Buluşacağımız zaman, içim içime sığmıyor, her şey birbirine karıştırıyor, elim ayağıma dolaşıyor, sınırsız bir arzunun içinde dönüp duruyordum. Ne olduğunu adlandıramadığım için nineme yalvarıyordum, ne olur başıma gelen bu şeyi anlamama yardım et, neden kalbimde hep ateş varmış gibi hissediyorum. Ninem, söylediklerime ve yaptıklarıma kimi zaman altan alta gülüyordu. Gerçi bunu sezdirmeden yapıyordu ama ben, yüzünün değişen renginden anlıyordum. “Senin saflığın ve içtenliğin bütün duvarları yıkar, yıkar yıkmasına da…” der, sonunu getirmezdi.

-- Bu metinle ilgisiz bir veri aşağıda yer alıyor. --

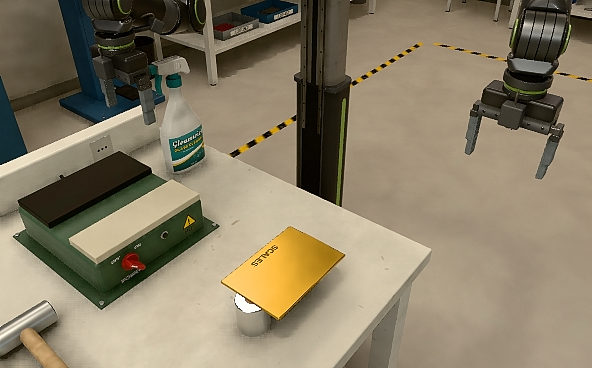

Kalbimin sıcaklığı, bedenimde dolaşıyordu. Her şeyi bir anda istiyor, içimdeki ve dışımdaki bütün sınırlardan su gibi taşıyordum. Duygularımı, derimin gözeneklerinde hissediyordum. Benim bedenime benzemeyen bir başka bedenin varlığının hissiydi bu. Bu başkalık, beni teslim alıyor, sarıyor, sarsıyor, kucaklıyordu. İstasyon başkalaşıyor, grisi kayboluyor, apayrı bir renge bürünüyordu. Leyleklerin yuvalarına süzülüşü, lokomotifin sesi, serçelerin cıvıltıları, söğütün yaprakları, gökyüzüne doğru çıkan dumanın rengi bile değişiyordu; kül rengi duman, alı al, moru mor oluyordu. Kalbimde, çok derinlerde saklanmış duygular kıpırdıyor, canlanıyor, birisinin onları bulup kendi kalbine akıtmasını bekliyorlardı.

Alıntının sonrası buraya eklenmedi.